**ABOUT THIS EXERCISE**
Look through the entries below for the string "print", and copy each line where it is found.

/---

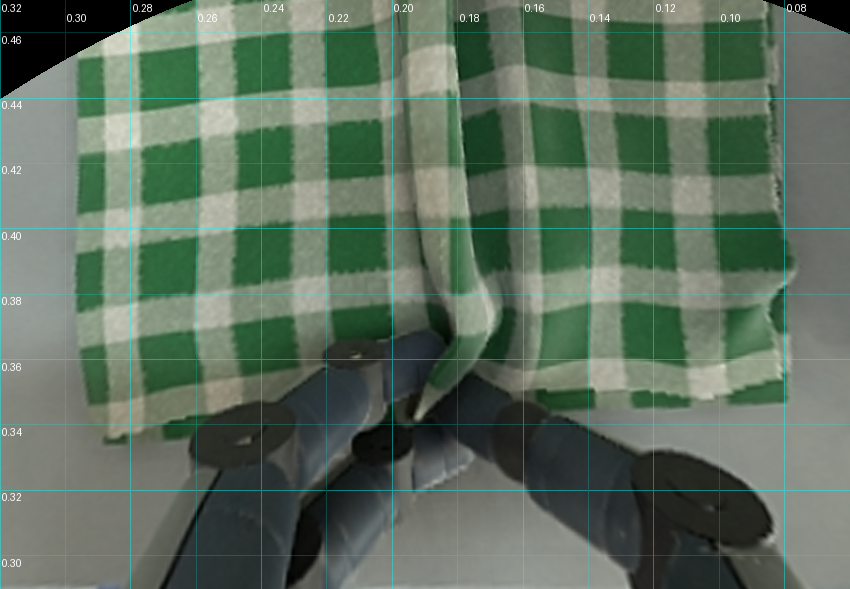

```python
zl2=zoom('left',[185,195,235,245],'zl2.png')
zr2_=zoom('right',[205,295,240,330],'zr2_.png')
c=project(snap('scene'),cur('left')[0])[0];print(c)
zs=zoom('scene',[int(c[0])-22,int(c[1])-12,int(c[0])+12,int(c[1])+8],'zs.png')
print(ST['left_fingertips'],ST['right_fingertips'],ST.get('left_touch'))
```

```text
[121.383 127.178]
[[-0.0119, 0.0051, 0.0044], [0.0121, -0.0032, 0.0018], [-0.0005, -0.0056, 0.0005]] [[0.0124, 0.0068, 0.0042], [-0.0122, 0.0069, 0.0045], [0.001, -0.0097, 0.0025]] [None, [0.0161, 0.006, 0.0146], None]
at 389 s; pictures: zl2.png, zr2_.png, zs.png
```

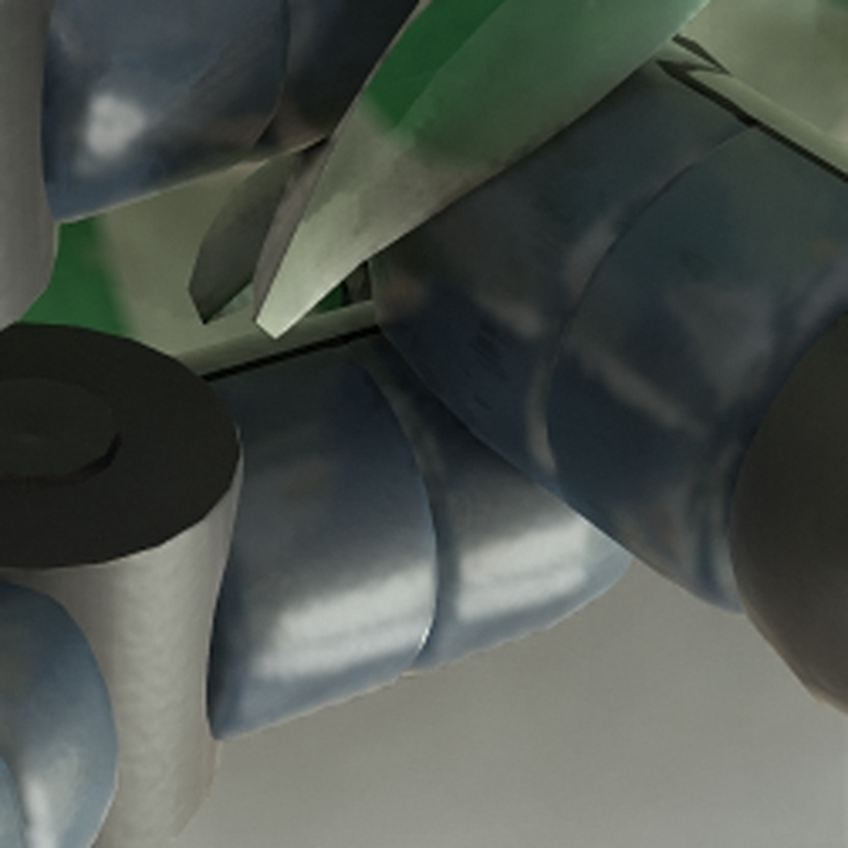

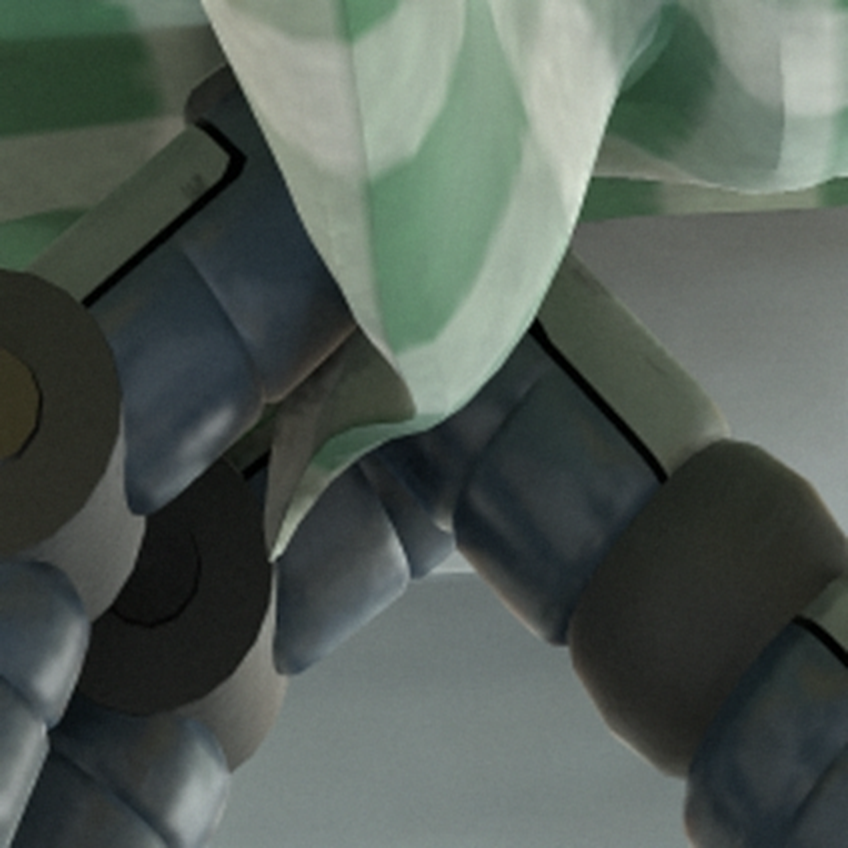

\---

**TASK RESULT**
c=project(snap('scene'),cur('left')[0])[0];print(c)
print(ST['left_fingertips'],ST['right_fingertips'],ST.get('left_touch'))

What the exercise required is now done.